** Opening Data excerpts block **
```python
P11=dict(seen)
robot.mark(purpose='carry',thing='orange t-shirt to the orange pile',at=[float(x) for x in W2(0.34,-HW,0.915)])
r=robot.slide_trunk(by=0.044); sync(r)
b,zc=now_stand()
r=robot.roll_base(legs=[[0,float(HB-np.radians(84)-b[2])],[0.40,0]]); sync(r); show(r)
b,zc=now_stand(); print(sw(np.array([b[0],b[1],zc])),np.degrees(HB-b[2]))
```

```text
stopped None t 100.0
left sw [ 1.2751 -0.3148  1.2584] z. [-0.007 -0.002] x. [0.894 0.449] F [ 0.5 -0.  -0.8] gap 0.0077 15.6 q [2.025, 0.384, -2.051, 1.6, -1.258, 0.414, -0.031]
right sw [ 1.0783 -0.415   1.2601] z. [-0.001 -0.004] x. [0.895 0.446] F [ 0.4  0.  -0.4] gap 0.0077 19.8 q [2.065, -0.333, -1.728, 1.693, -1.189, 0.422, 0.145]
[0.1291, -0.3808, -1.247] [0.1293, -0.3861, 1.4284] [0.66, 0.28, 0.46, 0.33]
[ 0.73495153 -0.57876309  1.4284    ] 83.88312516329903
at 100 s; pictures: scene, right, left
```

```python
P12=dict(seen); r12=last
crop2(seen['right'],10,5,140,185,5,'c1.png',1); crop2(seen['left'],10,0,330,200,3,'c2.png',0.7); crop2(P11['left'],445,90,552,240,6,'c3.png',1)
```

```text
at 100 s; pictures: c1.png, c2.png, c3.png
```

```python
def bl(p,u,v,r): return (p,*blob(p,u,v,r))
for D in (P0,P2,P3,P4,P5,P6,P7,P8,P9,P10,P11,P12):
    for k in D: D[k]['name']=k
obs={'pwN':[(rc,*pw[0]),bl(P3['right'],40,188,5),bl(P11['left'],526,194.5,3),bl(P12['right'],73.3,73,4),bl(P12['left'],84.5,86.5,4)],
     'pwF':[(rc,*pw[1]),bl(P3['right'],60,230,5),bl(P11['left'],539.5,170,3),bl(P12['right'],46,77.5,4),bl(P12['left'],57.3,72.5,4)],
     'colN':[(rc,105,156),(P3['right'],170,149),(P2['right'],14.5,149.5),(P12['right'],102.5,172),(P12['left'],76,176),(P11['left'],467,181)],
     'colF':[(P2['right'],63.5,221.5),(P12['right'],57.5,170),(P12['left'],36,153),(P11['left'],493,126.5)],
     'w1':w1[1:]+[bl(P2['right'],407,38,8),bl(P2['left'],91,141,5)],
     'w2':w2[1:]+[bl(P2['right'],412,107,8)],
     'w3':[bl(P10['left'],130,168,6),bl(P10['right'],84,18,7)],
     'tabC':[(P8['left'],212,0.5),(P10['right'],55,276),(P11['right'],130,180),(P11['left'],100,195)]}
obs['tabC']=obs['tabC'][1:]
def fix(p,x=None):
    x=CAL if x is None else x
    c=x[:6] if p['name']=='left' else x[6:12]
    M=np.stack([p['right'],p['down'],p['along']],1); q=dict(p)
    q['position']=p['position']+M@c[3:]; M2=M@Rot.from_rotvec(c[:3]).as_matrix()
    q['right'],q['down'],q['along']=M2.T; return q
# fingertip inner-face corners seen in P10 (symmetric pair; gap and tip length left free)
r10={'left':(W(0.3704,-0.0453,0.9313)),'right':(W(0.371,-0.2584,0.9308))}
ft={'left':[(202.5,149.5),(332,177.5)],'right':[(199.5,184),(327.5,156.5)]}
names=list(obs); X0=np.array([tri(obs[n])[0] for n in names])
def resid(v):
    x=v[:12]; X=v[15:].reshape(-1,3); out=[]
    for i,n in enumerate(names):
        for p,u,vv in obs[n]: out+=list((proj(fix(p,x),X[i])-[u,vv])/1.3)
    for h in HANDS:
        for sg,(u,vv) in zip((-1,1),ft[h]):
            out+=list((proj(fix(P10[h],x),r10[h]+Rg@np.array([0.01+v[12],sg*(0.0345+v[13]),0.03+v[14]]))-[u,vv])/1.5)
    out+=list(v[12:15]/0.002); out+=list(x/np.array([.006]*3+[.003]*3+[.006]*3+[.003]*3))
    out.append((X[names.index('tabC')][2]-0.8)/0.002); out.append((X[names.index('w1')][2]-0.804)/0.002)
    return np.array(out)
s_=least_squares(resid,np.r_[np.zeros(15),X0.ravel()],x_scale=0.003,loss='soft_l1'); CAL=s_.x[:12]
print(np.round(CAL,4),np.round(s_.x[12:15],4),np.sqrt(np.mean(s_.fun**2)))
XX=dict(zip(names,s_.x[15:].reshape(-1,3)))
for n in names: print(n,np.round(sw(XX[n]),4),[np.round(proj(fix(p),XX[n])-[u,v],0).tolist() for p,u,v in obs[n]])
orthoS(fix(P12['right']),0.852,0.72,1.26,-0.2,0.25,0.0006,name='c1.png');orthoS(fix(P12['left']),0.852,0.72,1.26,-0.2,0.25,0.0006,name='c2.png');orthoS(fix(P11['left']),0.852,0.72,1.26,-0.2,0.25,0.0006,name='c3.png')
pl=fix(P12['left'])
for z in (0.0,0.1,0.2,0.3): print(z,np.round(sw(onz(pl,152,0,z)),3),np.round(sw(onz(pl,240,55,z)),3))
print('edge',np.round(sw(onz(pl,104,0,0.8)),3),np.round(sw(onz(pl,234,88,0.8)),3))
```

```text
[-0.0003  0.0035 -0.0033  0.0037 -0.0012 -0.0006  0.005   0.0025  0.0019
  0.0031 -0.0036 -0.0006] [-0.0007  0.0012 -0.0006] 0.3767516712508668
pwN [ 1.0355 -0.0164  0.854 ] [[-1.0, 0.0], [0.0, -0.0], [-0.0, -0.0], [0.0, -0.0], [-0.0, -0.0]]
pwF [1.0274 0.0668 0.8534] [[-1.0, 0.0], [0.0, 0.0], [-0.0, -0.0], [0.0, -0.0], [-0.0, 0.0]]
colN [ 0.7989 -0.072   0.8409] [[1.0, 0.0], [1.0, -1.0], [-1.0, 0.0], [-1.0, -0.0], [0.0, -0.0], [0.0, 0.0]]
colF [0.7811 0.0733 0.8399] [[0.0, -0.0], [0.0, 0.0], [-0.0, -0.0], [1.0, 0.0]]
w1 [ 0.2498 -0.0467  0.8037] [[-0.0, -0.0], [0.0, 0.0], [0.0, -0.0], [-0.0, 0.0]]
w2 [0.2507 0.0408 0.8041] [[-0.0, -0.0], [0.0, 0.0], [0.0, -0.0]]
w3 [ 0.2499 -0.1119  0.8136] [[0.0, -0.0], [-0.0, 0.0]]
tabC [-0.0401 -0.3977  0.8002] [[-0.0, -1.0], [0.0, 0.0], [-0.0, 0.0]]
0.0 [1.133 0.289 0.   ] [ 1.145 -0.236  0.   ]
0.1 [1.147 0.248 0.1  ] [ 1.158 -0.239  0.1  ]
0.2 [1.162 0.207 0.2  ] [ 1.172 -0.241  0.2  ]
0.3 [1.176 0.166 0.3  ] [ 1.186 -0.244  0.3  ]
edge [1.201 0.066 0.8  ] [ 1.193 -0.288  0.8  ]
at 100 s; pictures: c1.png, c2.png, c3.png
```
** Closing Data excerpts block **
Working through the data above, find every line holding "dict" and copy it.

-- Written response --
P11=dict(seen)
P12=dict(seen); r12=last
    M=np.stack([p['right'],p['down'],p['along']],1); q=dict(p)
XX=dict(zip(names,s_.x[15:].reshape(-1,3)))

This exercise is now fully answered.